I have to implement a Python based web server on a Linux based firmware for an embedded system component:
class WebServer(http.server.HTTPServer)
...
...
To enable ssl connections a ssl context is created within the server by
self.ssl_context = ssl.SSLContext(ssl.PROTOCOL_TLSv1_2)
self.ssl_context.load_cert_chain(certfile=cert, keyfile=key)
self.ssl_context.verify_mode = ssl.CERT_REQUIRED
self.ssl_context.load_verify_locations(verifyCert)
Note: cert is a file path to the certificate, keyfile is the path to the private key.
Upon a request the method get_request is called:
def get_request(self):
request = self.socket.accept()
if self.ssl_context:
req_socket, addr = request
connstream = self.ssl_context.wrap_socket(req_socket, server_side=True)
return connstream, addr
else:
return request
The wrap_socket method is used to wrap the original socket into a ssl socket, which is returned instead. That is all to provide a ssl connection.
Now the question:
The solution is a first implementation and not secure. We are oblidged to use a given hardware security module (HSM) to create and store certificates and private keys. Any private keys are completely hidden and will never leave the module. All cryptographic primitives have to be executed directly within the module. The interface to the HSM is PKCS#11, for which a vendor supplied dynamic middle-ware library exists.

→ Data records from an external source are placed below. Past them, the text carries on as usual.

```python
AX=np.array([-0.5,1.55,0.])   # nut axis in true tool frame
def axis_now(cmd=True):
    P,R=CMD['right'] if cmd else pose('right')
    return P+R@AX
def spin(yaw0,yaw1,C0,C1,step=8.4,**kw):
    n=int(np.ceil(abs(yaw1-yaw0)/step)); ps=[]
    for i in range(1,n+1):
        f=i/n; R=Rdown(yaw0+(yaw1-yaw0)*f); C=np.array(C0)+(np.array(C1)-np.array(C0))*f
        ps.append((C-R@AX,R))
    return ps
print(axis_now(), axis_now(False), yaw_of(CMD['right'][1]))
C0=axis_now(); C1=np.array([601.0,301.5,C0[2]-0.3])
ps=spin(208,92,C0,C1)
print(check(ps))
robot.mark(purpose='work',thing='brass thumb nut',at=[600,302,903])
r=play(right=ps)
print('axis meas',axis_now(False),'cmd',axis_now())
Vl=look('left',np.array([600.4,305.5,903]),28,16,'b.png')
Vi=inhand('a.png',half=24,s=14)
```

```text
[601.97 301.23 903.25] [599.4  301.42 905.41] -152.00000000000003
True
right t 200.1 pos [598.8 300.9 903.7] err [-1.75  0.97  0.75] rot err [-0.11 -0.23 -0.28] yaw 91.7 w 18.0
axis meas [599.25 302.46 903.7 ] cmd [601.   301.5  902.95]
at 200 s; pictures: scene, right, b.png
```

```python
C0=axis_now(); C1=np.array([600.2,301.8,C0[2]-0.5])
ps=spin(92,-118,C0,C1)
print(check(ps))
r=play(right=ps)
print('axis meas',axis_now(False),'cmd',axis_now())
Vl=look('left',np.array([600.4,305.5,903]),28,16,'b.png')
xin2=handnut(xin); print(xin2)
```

How can I use the module instead of the original ssl for setup of the ssl context under python? I know already, that ssl is based on openSSL, for which a PKCS#11 engine exists (libarary opensc-pkcs11.so). The middleware from the vendor provides the PKCS#11 API.
Unfortunately, I have no plan how the PKCS#11 engine is to be integrated into python's ssl/openSSL and how to tie all things together. Is it even possible to transparently use PKCS#11 instead of the native implementation, and if yes, how do I activate it from python? Moreover, how would I have to pass the arguments "certfile" and "keyfile", because both are not available anymore as plain files? In fact I have no access to the private key directly; there are only URL-based references to objects within the HSM used to operate on it.
Can PyKCS11 be a solution instead of ssl?
I just need to know the basic path to solving such problem. I can find all the details on my own.
It's not recommended to do this TLS stuff in the webserver with Python. It's better to do it using nginx or apache. They support both the pkcs#11 SSL context and are fast to negociate SSL since they are written in C.